Außenansicht: Lina Rothenberger; Foto: www.rothenbergerfeinkost.de

Fr 20.01.2012

Geschmackssache

Café und Feinkost "Lina Rothenberger"

Bewertung: gelungen

Es soll ja eine gewisse Schwabenfeindlichkeit in Berlin geben, als ganz spezielle Ausformung von Fremdenfeindlichkeit. Wahrscheinlich könnte man aber jeden Schwabenfeind bekehren, wenn man ihn mit der guten schwäbischen Küche bekanntmachen würde: Bei richtigen Maultaschen und echten Spätzle käme sicher manche Antischwaben-Attitüde ins Wanken …

Das Lokal Lina Rothenberger, das etwas versteckt in der Habsburgerstraße liegt, in der Nähe des Winterfeldplatzes in Schöneberg, wäre sicherlich dazu geeignet. Wer so heißt ist nicht die Wirtin, sondern ihre Großmutter. Sie war eine schwäbische Bäuerin, die alles selbst gemacht hat: Gemüseanbau, kochen, backen, einmachen usw. Sie stand bei der Namensgebung des Lokals Patin, weil die Wirtin auch so weit möglich alles selbst machen möchte: Vielleicht nicht unbedingt das Gemüse anbauen, aber sicherlich einkaufen, kochen und bedienen.


Kleines Café mit Tante-Emma-Laden-Flair
Das Lina Rothenberger sieht von außen wie ein Café aus, ist aber eigentlich ein Feinkostgeschäft: Es gibt Wurst, Käse, Brot, Kuchen, Wein, Bier, Marmeladen, Konserven sowie frische Eier in der Vitrine und einige Kisten mit Obst und Gemüse an der Wand, eben wie in einem Tante-Emma-Laden.
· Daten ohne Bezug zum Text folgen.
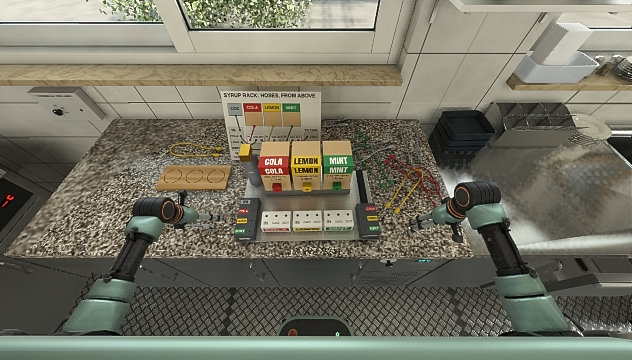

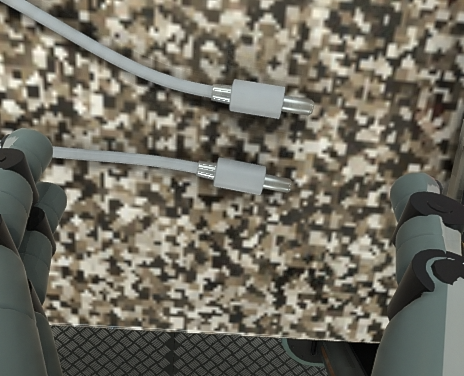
Und genau mit diesem nostalgischen Image spielt die ganze Inneneinrichtung, von der altmodisch geblümten Tapete bis zu den alten Waagen und Töpfen auf den Regalen. Alles ist bis ins letzte Detail hübsch gemacht, mit gewollt altmodischer Patina. Der hübsche kleine Eckladen liegt an einer ruhigen Straße. Im Sommer gibt es auch einen Garten; zurzeit muss man innen Platz nehmen, an einem der vier, fünf Tische.
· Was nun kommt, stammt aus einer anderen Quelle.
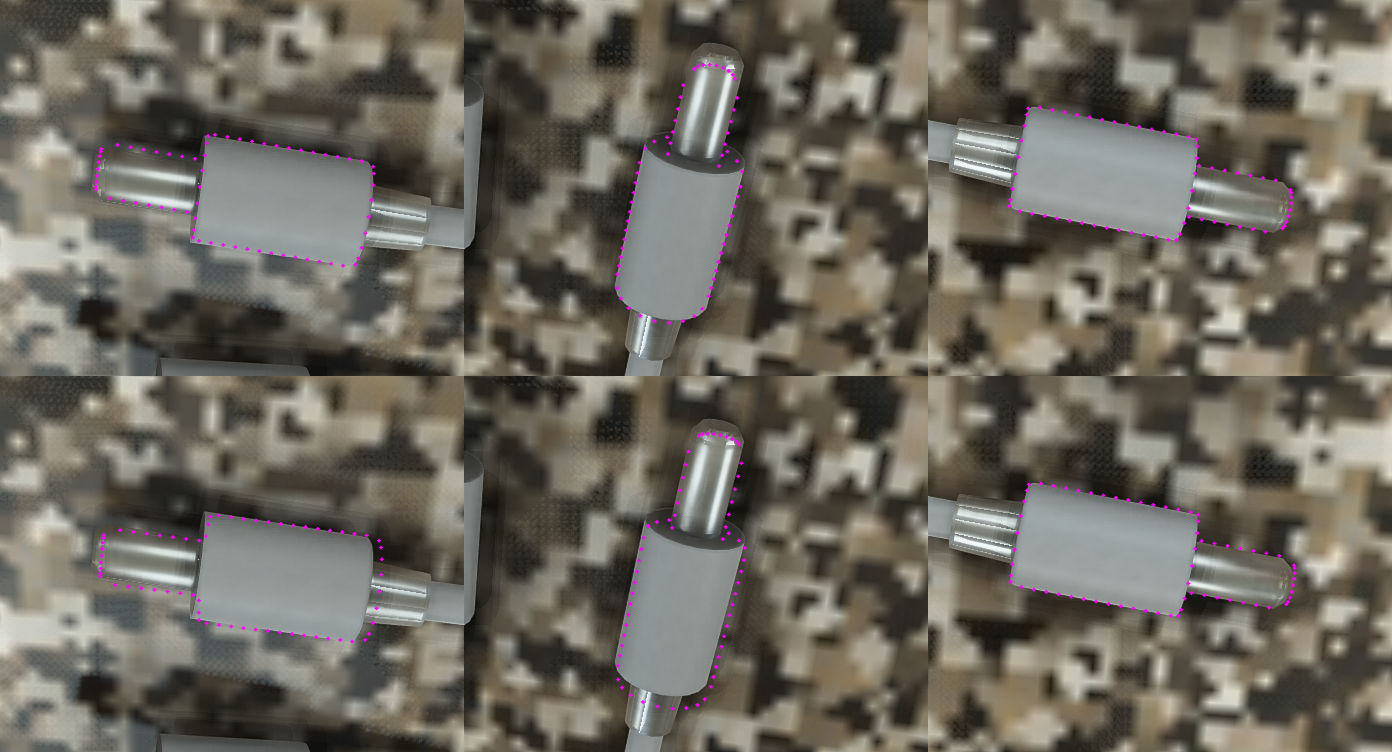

Täglich gibt es fünf oder sechs warme Gerichte, wie zum Beispiel Gemüsesuppen oder Eintöpfe, Kartoffel-Kressecremesuppe mit Streifen von geräuchertem Lachs, oder gebratenen Fleischkäse mit Kartoffel-Steckrübenpüree. Am Samstagmittag wird auch ein Braten zubereitet, zumindest in der Winterzeit. Ansonsten werden selbstgemachte kalte Gerichte wie Matjessalat und Lachs-Spinatrolle gereicht. Auf dem Vesper- oder Brotzeitteller kommt die ganze Vielfalt der Vitrine zur Geltung: Wurst, Käse, Tapenade, Chutneys, usw... Das sind hochqualitative Bioprodukte, die die Wirtin hauptsächlich aus Schwaben bezieht, direkt von den Herstellern, aber auch aus Berlin und Brandenburg.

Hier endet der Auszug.